Dr. Neilan: Application of the rapidly evolving new technologies or approaches is limited somewhat by lack of awareness or familiarity on the part of investigators and/or regulators, either of which may result in defaulting to older, “proven” means. The concept of “fit for purpose” evaluations, which have been used before in similar trials, and therefore can be assumed to be readily accepted by regulators and thus to be a “safer” study design choice is obviously also a potential factor.

Of note, some exceptions to usual procedures were made as a matter of necessity during the height of the COVID-19 pandemic, which may not necessarily be used in future, if there is no longer a perception that the prevailing environment limits the safety/practicality of a more traditional clinical trial methodology.

Are there any examples of the NORD partnering with sponsors/industry to improve the use of DCT techniques in rare disease trials, or is this a future possibility?

Dr. Neilan: NORD is well versed on the burdens clinical trial participation causes for patients and their families. We’re also acutely aware of how such burdens often limit participation by under-represented populations and other specific groups, with adverse effects on clinical trial diversity, equity and inclusion. Therefore, we are committed to continuing to develop and employ decentralized clinical trial methodologies.

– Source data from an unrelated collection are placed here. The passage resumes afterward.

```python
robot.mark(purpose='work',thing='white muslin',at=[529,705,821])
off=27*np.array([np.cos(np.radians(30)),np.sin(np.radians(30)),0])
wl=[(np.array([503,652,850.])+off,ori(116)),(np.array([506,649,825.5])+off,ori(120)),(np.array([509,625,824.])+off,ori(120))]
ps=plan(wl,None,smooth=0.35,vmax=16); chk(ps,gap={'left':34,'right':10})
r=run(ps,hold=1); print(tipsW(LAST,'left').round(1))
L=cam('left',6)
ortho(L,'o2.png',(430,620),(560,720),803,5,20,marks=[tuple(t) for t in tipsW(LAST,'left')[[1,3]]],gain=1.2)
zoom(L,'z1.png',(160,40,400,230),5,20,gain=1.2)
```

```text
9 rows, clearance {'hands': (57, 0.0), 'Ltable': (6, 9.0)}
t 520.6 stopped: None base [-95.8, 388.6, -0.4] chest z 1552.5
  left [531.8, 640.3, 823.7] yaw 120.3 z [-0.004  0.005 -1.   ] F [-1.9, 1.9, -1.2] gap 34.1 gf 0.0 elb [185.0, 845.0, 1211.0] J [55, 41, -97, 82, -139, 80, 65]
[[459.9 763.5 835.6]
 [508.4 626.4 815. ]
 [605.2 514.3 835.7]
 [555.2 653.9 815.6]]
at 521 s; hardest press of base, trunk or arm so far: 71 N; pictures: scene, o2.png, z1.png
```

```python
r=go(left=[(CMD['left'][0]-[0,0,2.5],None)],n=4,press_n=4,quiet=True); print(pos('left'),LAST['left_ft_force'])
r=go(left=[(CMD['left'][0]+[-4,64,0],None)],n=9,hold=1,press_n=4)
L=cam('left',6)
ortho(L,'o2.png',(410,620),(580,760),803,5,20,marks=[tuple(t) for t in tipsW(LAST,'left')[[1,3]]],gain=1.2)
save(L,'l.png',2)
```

A noteworthy example of NORD’s approaches in this regard is the “HOME Study,” which is an FDA-funded, NORD-run, decentralized natural history study of metachromatic leukodystrophy (MLD). This is a forward-leaning study that — prior to the onset of the COVID-19 pandemic — was designed to be conducted entirely “online” with no traditional clinical research visits. Instead, data is self-reported by patients and/or family members via online surveys and other remote means. Each participant and/or family is provided with a tablet to help ensure connectivity for the study. The tablet enables video call visits with a research nurse, who uses the video connection to collect data, including assessment of the study’s primary endpoint, the Gross Motor Functional Classification — MLD scale. Another part of this study is an App, designed by IBM, that allows families to self-report additional data, such as non-study-related medical visits or other potentially relevant events, and to report on their satisfaction and/or experiences during the study.